La poterie culinaire se généralise vers 7000 ans
av. J.C. A partir de cette zone nucléaire va rayonner la civilisation
sédentaire. Vers l'Est et la Mésopotamie, il est
possible qu'une adaptation préagricole se soit produite sur
place car des graminées sauvages indigènes existent dans
les steppes semi-arides. Mais à l'ouest, vers l'Europe, il n'y
a pas d'espèces de blé ou d'orge spontanées. Ces
céréales ont nécessairement été importées
toutes domestiquées. Elles ont été apportées
par l'homme en même temps que les techniques agricoles, la céramique
culinaire et tout un cortège idéologique.
Cette première "conquête de l'Ouest" de la civilisation,
cette "migration de sédentaires", s'est faite progressivement,
sans doute de proche en proche. Elle a été lente et on
estime qu'elle a demandé environ trois mille ans pour atteindre
l'Atlantique. Elle a emprunté deux trajets principaux : l'un côtier,
la voie méditerranéenne, l'autre continental, dit voie
danubienne. La France est le lieu de rencontre de ces deux circuits,
le premier arrivant par le sud, le second par le nord. Des variations
culturelles se sont différenciées et l'homme a réussi à obtenir
des variétés plus rentables à grains plus nombreux
et plus gros, aux épis mécaniquement résistants.
Des espèces de blés nus apparaissent dans les paléosemences.
Ils sont plus faciles à décortiquer de leurs enveloppes.
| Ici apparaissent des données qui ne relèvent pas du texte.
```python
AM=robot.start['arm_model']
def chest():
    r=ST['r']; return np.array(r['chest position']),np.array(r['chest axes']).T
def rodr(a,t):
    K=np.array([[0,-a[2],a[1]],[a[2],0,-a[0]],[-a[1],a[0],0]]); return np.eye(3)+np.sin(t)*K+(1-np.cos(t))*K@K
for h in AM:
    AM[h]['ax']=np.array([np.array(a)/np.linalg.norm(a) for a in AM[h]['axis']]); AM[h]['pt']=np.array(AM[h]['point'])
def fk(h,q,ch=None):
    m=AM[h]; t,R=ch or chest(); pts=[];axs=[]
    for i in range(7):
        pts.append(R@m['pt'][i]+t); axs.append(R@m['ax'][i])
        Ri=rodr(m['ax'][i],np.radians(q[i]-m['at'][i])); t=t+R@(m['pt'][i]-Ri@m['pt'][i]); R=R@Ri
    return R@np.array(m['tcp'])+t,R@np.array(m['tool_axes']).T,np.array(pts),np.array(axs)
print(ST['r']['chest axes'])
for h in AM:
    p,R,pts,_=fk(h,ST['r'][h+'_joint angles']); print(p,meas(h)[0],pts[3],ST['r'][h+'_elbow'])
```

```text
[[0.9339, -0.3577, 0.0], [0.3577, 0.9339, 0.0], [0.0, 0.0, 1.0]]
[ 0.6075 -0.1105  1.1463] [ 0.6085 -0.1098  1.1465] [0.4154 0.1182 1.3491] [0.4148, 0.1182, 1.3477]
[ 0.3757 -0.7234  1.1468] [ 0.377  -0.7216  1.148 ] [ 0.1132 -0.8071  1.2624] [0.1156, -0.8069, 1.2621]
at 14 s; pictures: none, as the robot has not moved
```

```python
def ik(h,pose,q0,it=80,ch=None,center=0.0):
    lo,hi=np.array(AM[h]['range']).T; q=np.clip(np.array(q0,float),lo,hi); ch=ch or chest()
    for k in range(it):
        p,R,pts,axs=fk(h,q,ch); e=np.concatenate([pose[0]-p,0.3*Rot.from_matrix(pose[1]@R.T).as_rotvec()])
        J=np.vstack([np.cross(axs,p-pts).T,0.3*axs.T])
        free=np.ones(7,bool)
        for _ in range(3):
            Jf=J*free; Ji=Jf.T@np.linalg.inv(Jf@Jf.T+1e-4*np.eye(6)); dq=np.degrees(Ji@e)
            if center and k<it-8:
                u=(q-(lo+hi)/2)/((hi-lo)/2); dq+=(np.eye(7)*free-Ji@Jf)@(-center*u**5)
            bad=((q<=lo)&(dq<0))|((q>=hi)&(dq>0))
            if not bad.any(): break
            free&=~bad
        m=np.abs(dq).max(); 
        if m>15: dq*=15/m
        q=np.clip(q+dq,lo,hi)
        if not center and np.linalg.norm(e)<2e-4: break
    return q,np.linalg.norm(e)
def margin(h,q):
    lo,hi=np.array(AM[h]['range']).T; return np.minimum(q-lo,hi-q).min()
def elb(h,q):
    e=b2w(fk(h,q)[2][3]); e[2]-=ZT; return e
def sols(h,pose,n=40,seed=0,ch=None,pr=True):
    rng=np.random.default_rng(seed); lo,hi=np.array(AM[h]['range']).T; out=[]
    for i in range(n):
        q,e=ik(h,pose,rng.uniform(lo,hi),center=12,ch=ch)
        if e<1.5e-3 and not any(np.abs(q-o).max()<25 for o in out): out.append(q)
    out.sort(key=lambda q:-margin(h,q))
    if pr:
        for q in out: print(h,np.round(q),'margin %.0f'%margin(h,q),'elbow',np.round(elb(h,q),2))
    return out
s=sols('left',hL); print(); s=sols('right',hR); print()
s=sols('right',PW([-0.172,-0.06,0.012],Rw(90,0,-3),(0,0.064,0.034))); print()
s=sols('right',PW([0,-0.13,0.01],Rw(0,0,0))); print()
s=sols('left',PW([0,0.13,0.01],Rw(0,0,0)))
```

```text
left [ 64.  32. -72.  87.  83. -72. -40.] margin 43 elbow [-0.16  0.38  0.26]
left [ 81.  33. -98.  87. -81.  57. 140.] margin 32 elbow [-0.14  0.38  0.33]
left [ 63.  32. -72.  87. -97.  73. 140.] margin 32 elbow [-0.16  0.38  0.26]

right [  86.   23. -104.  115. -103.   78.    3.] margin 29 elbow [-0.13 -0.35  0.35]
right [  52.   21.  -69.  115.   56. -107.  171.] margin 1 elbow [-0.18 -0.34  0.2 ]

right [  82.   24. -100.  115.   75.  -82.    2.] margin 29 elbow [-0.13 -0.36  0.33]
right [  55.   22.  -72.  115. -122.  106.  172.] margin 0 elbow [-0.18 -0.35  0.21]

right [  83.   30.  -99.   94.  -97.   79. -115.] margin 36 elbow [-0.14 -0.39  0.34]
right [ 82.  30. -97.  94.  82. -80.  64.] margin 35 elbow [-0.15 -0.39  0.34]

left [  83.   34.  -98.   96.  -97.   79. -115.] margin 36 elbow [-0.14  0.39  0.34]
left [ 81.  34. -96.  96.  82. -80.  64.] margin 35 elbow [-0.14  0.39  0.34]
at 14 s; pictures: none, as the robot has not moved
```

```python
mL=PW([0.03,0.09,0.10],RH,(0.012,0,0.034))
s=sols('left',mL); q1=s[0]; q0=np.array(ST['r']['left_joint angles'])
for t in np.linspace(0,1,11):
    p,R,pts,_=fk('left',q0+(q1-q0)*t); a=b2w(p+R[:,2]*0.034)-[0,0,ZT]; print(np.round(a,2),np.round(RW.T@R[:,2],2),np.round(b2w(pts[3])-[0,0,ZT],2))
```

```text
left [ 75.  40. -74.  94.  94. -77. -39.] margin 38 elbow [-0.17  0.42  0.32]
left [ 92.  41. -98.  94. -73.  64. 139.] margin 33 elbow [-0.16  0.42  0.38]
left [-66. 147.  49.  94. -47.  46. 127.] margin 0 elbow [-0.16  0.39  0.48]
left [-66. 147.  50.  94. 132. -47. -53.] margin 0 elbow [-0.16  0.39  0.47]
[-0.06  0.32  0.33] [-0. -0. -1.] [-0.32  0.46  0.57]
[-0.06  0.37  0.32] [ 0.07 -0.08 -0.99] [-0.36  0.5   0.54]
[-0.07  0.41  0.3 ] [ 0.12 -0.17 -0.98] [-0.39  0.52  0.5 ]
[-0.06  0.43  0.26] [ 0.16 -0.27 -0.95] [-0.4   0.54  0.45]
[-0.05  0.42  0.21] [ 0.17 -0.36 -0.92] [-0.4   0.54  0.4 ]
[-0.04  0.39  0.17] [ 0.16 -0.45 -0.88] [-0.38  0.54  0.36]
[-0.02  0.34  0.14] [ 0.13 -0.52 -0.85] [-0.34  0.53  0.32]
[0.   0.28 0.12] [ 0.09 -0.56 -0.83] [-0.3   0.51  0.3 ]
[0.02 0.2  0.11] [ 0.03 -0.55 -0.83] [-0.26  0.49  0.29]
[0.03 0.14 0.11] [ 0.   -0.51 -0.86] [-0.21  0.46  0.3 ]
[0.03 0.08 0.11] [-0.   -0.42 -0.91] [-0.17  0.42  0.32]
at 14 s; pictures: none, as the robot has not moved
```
Des outils agricoles élaborés se retrouvent de plus en
plus nombreux, comme des couteaux à moissonner faits d'un silex
taillé en lame, assemblé dans une poignée de bois
dur et collé par des résines d'arbres. Les silex ont le
poli caractéristique dit "lustrage spéculaire" produit
par les parties dures des chaumes. Des bâtons
à fouir ont également été utilisés
pour préparer le sol.
Les
premières araires, ancêtres des charrues,
permettent de fendre la terre pour les semailles mais non de la retourner
car elles n'ont pas de soc verseur comme les vraies charrues
(qui n'apparaîtront qu'au Moyen-Age). Les sillons étaient
peu profonds, multiples et croisés, et non parallèles
comme ils furent ultérieurement. Des meules utilisées
pour moudre le grain ont également été
retrouvées, une était fixe et l'autre maniée à la
main. Des déformations caractéristiques sont repérables
sur les squelettes au niveau des genoux et des épaules indiquant
que ce travail de mouture devait être une longue et harassante
occupation journalière des ces pionniers.